Gazeteci Servet Aslı

Hasna Para

Hasna Para

Gazeteci Servet Aslı

I.

Mandalina bahçesinin sonundaki dere yatağından şırıl şırıl akan su sesi buraya kadar ulaşıyor. Su sesi esen rüzgâra çarpa çarpa ilerliyor. Kasabanın girişindeki yel değirmenin pervanesinden çıkan vın vın sesi rüzgârın ritmine göre uzayıp kısalıyor. Vıın vıın. Vıııın vıııın. Rüzgâr kokuları da taşıyor. Dağ kekiği kokusu. Mehmet amcanın çiftliğinden gelen tezek kokusu. Yağmur sonrası toprak kokusu. Şimdi hâkim olan dağ kekiği. Güneş en güzel hâliyle yukarıda. Yakmıyor, ışığını tenimizde gezdiriyor.

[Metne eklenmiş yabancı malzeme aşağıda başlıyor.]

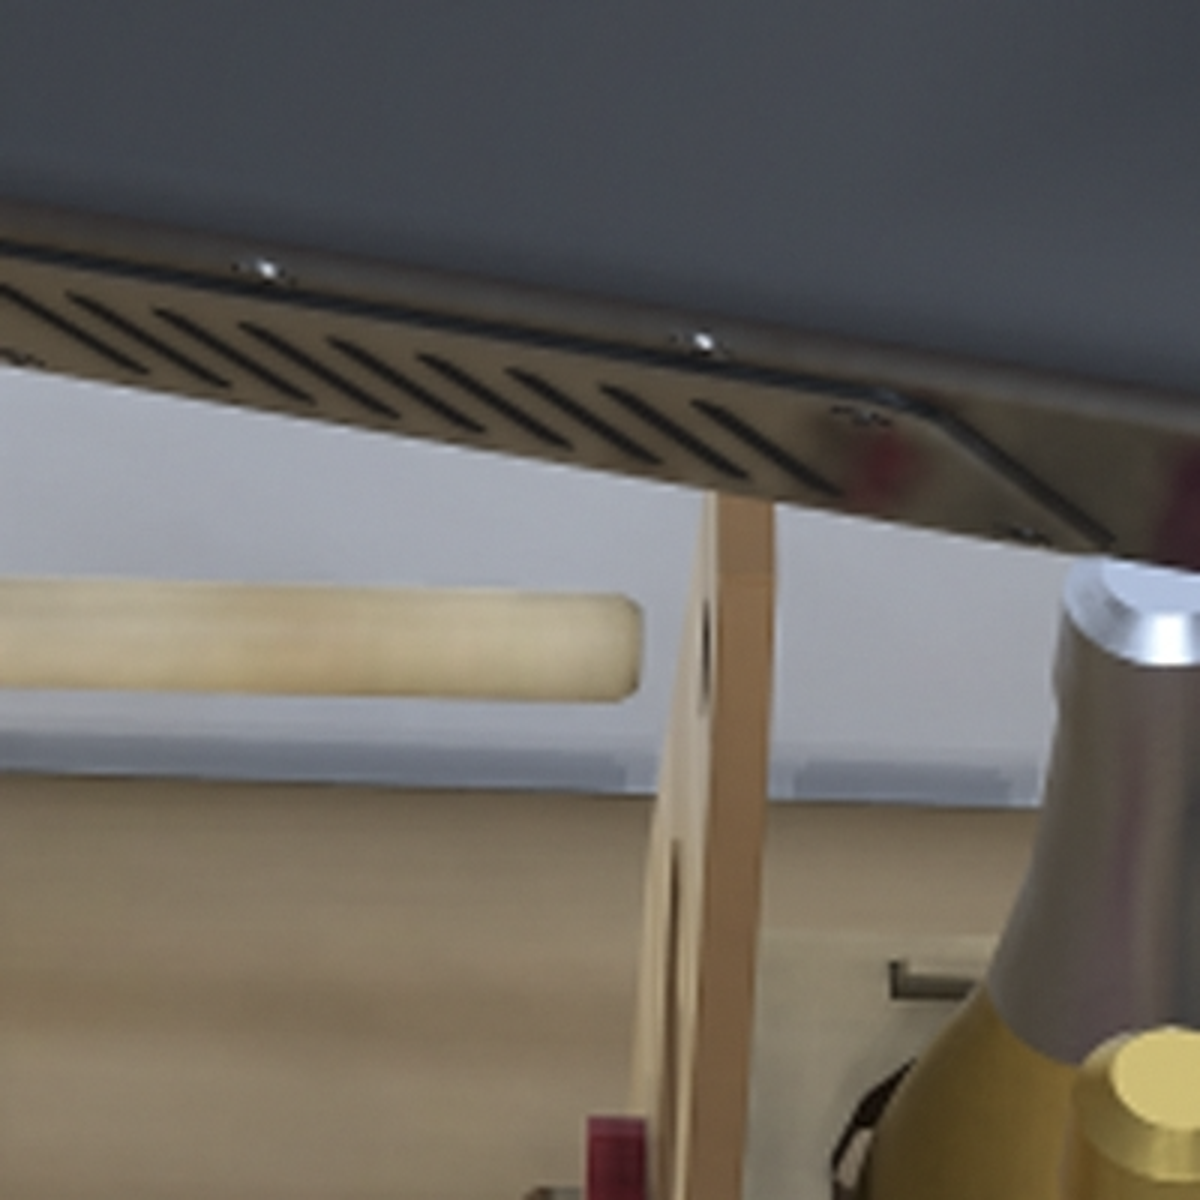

Bir saat sonra sepetlerimizi dolduracağız. Şimdi dinlenme zamanı. Başım annemin dizinde, güneş tepemizde, dağ kekiği rayihası dört bir yana yayılmışken huzur yanı başımızda. Annemin parmak uçları saçlarımın arasında geziniyor. Annem yüzüme öpücükler kondurmak için eğildikçe kızıl kahve saçları gittikçe koyulaşan sarı saçlarıma karışıyor. Bu ân hiç bozulmasın istiyorum. Ama az bir zamanımız kaldı. Mandalinaları toplayıp sobayı tutuşturmamız, karnımızı doyurduktan sonra biraz daha mandalina toplamamız gerekiyor. Annem sobayı tutuşturduktan sonra, elbette ben de ona yardım ediyorum, sobanın üstüne mandalina kabukları koyuyoruz. Evin içine yayılan o koku hiç bozulmasın istediğim ânlardan bir diğerini oluşturuyor. Mandalina kokuları eşliğinde kahvaltımızı yapıyoruz. Ayşe teyzeden bir kilo mandalina ile takas ettiğimiz az bir miktar tereyağı eşliğinde. Tereyağı çok kıymetliymiş. Bu sebepten bir kilo mandalina karşılığında yüz gram bile gelmeyecek kadar tereyağı alabiliyoruz. Az olduğu için daha lezzetli. O tereyağı bize beş gün kadar gidiyor.

Şimdi, mandalinaları toplamımıza daha varken, biraz dinlenmek istiyorum. Başım annemin dizinde, annemin eli saçlarımda, güneş biraz daha batıya meyletmişken bu his rüzgârın esişinden daha serin. Gece yatağımın, yorganımın buz gibi olması için beş dakika pencereyi açıp odayı havalandırdıktan sonra yatağıma girince yaşadığım histen de daha serin. Serin bir rüyaya bırakmak istiyorum kendimi. Annemin yüzüne, yüz hatlarının her bir kıvrımına, rüzgârla uçuşan kızıl kahve saçlarına son kez baktıktan sonra gözlerimi kapıyorum.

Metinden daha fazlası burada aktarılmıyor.